La Orden Hospitalaria de San Juan de Dios, conocidos popularmente como los juaninos, nació en Granada, España, en el año de 1539 luego de que el padre fundador, Juan de Dios, estableciera, allí, sus primeras casas de salud y hospitales dedicados a la atención de enfermos y pobres, financiadas exclusivamente con limosnas y donaciones. Desde ese momento, la iniciativa de Juan de Dios recibe el apoyo y seguimiento de multitud de personas que, contagiadas por su espíritu de caridad, colaboran en el desarrollo de esta obra de Dios, entre ellos quienes se consagraban a la asistencia de los enfermos, más tarde, conocidos como los Hermanos de San Juan de Dios.

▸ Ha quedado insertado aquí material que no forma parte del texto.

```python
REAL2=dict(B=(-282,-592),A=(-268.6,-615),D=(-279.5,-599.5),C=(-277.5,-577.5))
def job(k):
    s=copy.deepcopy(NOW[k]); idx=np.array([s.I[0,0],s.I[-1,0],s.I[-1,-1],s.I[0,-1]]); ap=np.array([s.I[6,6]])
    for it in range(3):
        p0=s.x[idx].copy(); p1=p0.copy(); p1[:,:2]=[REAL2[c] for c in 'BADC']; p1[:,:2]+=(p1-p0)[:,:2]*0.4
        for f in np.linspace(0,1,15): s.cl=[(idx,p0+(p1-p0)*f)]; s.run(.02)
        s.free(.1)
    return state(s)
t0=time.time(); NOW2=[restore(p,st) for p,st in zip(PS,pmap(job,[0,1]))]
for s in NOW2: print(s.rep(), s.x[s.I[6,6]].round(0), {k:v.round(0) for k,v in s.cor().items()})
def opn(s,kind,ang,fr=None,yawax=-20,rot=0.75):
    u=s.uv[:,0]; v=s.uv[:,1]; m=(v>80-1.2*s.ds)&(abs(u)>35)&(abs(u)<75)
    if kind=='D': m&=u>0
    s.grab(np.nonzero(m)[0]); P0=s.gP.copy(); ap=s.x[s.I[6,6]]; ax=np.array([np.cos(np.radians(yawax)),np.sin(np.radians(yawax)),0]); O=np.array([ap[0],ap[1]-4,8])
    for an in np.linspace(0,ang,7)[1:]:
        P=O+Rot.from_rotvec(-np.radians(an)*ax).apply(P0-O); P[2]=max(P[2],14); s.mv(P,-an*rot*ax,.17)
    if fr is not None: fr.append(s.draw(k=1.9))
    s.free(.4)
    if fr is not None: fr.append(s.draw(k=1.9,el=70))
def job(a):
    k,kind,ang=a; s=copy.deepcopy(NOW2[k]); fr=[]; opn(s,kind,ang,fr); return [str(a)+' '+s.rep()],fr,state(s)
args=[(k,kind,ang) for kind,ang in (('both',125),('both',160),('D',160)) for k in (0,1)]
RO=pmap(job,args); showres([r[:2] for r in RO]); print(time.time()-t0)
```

Esta fraternidad de hermanos fue aprobada por el papa Pío V en el año de 1572 y reconocida posteriormente como Orden Hospitalaria de San Juan de Dios por el papa Sixto V en 1586 y reconfirmada como tal en el siglo XVII por el papa Pablo V. En el siglo XVII, comienza la expansión de la orden hacia América; así, nacen centros hospitalarios en Cartagena de Indias en el año de 1596, en Portobelo y Cuba en el año de 1603 y en México en el año de 1604, llegando incluso a fundaciones andinas en Santiago de Chile en el año de 1617. Tendremos que considerar que los hijos de Juan de Dios habían llegado con bastante retraso a la Nueva España si consideramos que, desde 1602, tenían las autorizaciones necesarias para embarcarse.
De los 16 religiosos que se embarcaron para el virreinato, solo cuatro llegaron a la capital, los restantes se quedaron en las diversas casas fundadas en Nicaragua y en Cuba. El primero que era responsable del grupo fue fray Cristóbal Muñoz y era originario de Úbeda, “de la edad de 36 años, barbirrojo, lego; pero hombre muy entendido en papeles y negocios”.
Las tres provincias de la Orden Hospitalaria en la América española fueron: la de San Bernardo de Tierra Firme, con residencia en Panamá; la del Espíritu Santo, que correspondía a la Nueva España, Guatemala, Honduras, Nicaragua y las Islas Filipinas, con residencia en México, y la del Arcángel San Rafael.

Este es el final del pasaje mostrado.